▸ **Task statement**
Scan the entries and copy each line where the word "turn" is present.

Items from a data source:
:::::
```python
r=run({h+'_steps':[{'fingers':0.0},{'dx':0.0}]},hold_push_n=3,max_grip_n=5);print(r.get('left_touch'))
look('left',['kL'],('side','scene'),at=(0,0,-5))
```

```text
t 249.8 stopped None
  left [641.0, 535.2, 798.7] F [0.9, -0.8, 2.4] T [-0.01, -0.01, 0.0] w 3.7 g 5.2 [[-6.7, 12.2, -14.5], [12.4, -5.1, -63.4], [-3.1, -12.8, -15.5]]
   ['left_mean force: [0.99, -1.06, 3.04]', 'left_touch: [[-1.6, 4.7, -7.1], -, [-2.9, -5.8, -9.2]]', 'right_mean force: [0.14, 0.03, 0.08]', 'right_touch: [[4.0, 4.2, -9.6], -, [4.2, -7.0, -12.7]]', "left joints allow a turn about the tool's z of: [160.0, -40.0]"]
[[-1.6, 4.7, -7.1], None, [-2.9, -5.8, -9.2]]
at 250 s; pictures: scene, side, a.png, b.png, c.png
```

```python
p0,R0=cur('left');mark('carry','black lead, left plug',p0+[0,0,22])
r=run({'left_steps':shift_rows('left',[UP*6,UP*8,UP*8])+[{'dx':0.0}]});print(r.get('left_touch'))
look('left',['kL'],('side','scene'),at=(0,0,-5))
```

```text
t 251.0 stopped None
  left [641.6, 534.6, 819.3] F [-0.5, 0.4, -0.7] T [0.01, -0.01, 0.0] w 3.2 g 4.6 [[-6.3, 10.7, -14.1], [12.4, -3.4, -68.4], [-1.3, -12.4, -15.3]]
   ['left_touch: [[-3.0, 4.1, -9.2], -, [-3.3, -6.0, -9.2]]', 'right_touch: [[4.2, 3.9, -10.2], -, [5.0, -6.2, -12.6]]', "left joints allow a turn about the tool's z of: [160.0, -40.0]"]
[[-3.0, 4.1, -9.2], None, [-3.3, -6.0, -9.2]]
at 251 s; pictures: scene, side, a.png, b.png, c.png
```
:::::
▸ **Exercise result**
   ['left_mean force: [0.99, -1.06, 3.04]', 'left_touch: [[-1.6, 4.7, -7.1], -, [-2.9, -5.8, -9.2]]', 'right_mean force: [0.14, 0.03, 0.08]', 'right_touch: [[4.0, 4.2, -9.6], -, [4.2, -7.0, -12.7]]', "left joints allow a turn about the tool's z of: [160.0, -40.0]"]
   ['left_touch: [[-3.0, 4.1, -9.2], -, [-3.3, -6.0, -9.2]]', 'right_touch: [[4.2, 3.9, -10.2], -, [5.0, -6.2, -12.6]]', "left joints allow a turn about the tool's z of: [160.0, -40.0]"]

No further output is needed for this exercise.